Lloyd Cole erweitert seine Meisterwerk-Bilanz

Berlin (dpa) - Mindestens drei zeitlose Meisterwerke hat Lloyd Cole bisher hinterlassen. Mit dem neuen Album „Standards“, das dem Titel zum Trotz fast nur eigenes Material enthält, fügt er dieser Bilanz ein weiteres Highlight hinzu.

„Rattlesnakes“, das Debüt von Lloyd Cole & The Commotions, etablierte den Briten 1984 gleich mit einer Gitarrenpop-Scheibe für die Ewigkeit auf der großen Bühne. Aus der Star-Karriere wurde in den hedonistischen Eighties dann zwar nichts. Aber mit dem Umzug in die USA brachte der belesene Singer/Songwriter wieder regelmäßig starke Platten heraus, vor allem das wunderschöne, streicherselige „Don't Get Weird on Me Babe“ (1991) und das grandiose Balladenalbum „Love Story“ (1995). Auch in den Nuller-Jahren ließ Coles Qualität kaum nach, zuletzt mit dem Folkpop-Werk „Broken Record“, das er schon auf dem Hamburger Liebhaber-Label Tapete veröffentlichte.

Dort erscheint nun auch „Standards“ - elf erstklassige Songs, in denen sich Lloyd Cole nach dem akustisch-rustikalen Vorgängerwerk wieder der elektrischen Gitarre zuwendet.
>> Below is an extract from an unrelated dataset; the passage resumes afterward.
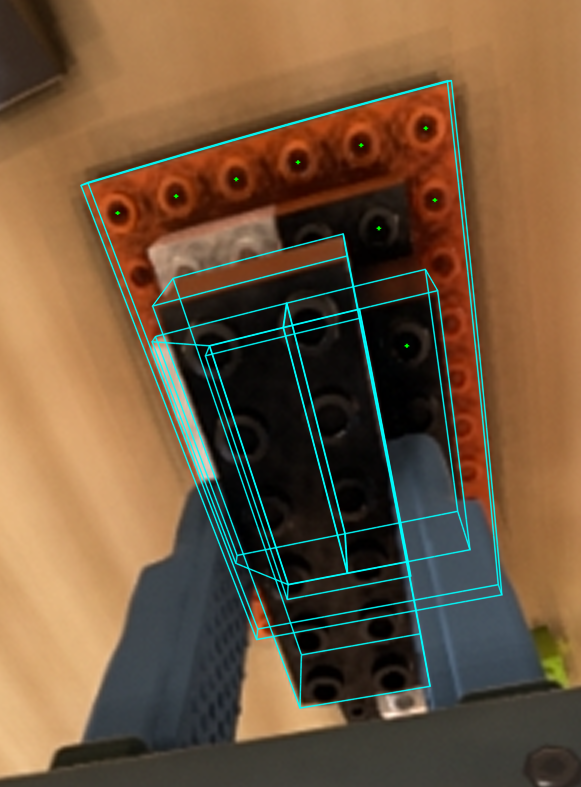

Ähnlichkeiten zum epochalen „Rattlesnakes“ sind sicher beabsichtigt, und auch wenn hier nun ein Mann mittleren Alters singt und kein junger Beau wie vor 30 Jahren, so hat doch diese Platte wieder die Unmittelbarkeit und Frische des Debüts.

Die Melodien sind wie meistens bei Cole erlesen (und durchaus selbstbewusst am großen Vorbild Bob Dylan ausgerichtet), die Produktion ist schlackefrei und geschmackvoll, die Stimme des 52-Jährigen wird ohnehin mit zunehmender Reife immer besser (nachzuhören in sensiblen Balladen wie „Myrtle And Rose“ oder „Silver Lake“).

Wichtigster Trumpf von „Standards“ aber sind neben der schieren Klasse der Songs und Arrangements diese zerrenden, sich umschlingenden E-Gitarren. Sie lassen die großen Zeiten des New Yorker Undergrounds der 70er Jahre wieder aufleben - Stichwort Lou Reed oder Tom Verlaine. Lloyd Cole und sein Sohn Will, Mark Schwaber und Matt Cullen sind gemeinsam für das große Sechssaiter-Schaulaufen zuständig, und es klingt fantastisch. Neben der wunderbaren Joan Wasser (Joan As Police Woman) am Klavier sind auch Coles alte Kumpels Fred Maher (Drums), Matthew Sweet (Bass) und Blair Cowan (Keyboards) wieder an Bord - besseres Personal hatte Cole noch nie.

„Als ich diese Lieder sang, fühlte ich mich wie der Bursche, der ich mit Ende Zwanzig war“, sagt der immer noch in den USA lebende Brite über den Jungbrunnen, den die neuen Songs für ihn bedeuteten. „Nur wenn ich in den Spiegel schaue oder Treppen steigen muss, spüre ich mein wahres Alter.“ Wer Lloyd Cole und seine Neigung zur bitteren Selbstironie kennt, kann ermessen, dass sich dieser kluge, aufrichtige Singer/Songwriter derzeit so gut fühlt wie nur selten in seinem Leben. Warum auch nicht: Spätestens mit „Standards“ gehört er zu den ganz Großen seines Fachs.